Abstract

Doc number: 194

Abstract

Background: Exome sequencing using next-generation sequencing technologies is a cost efficient approach to selectively sequencing coding regions of human genome for detection of disease variants. A significant amount of DNA fragments from the capture process fall outside target regions, and sequence data for positions outside target regions have been mostly ignored after alignment.

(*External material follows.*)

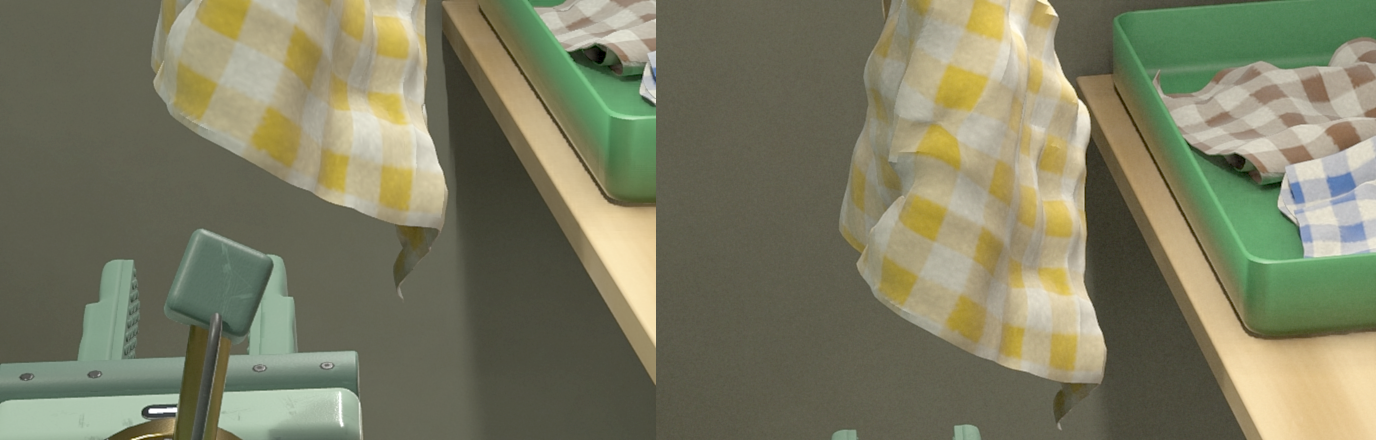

Result: We performed whole exome sequencing on 22 subjects using Agilent SureSelect capture reagent and 6 subjects using Illumina TrueSeq capture reagent. We also downloaded sequencing data for 6 subjects from the 1000 Genomes Project Pilot 3 study. Using these data, we examined the quality of SNPs detected outside target regions by computing consistency rate with genotypes obtained from SNP chips or the Hapmap database, transition-transversion (Ti/Tv) ratio, and percentage of SNPs inside dbSNP. For all three platforms, we obtained high-quality SNPs outside target regions, and some far from target regions. In our Agilent SureSelect data, we obtained 84,049 high-quality SNPs outside target regions compared to 65,231 SNPs inside target regions (a 129% increase). For our Illumina TrueSeq data, we obtained 222,171 high-quality SNPs outside target regions compared to 95,818 SNPs inside target regions (a 232% increase). For the data from the 1000 Genomes Project, we obtained 7,139 high-quality SNPs outside target regions compared to 1,548 SNPs inside target regions (a 461% increase).

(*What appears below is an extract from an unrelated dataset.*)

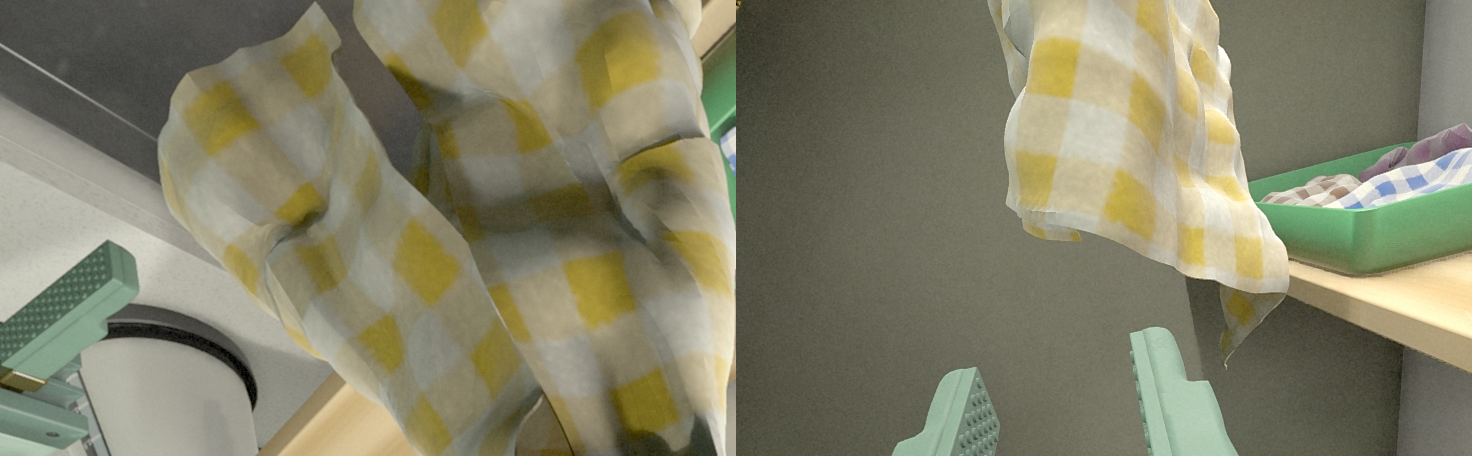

Conclusions: These results demonstrate that a significant amount of high quality genotypes outside target regions can be obtained from exome sequencing data. These data should not be ignored in genetic epidemiology studies.

Details

Title
Exome sequencing generates high quality data in non-target regions
Author
Guo, Yan; Long, Jirong; He, Jing; Li, Chung-I; Cai, Qiuyin; Shu, Xiao-Ou; Zheng, Wei; Li, Chun
Pages
n/a
Publication year
2012
Publication date
2012
Publisher
BioMed Central
e-ISSN
14712164
Source type
Scholarly Journal
Language of publication
English
ProQuest document ID
1032868749
Copyright
© 2012 Guo et al.; licensee BioMed Central Ltd. This is an Open Access article distributed under the terms of the Creative Commons Attribution License (http://creativecommons.org/licenses/by/2.0), which permits unrestricted use, distribution, and reproduction in any medium, provided the original work is properly cited.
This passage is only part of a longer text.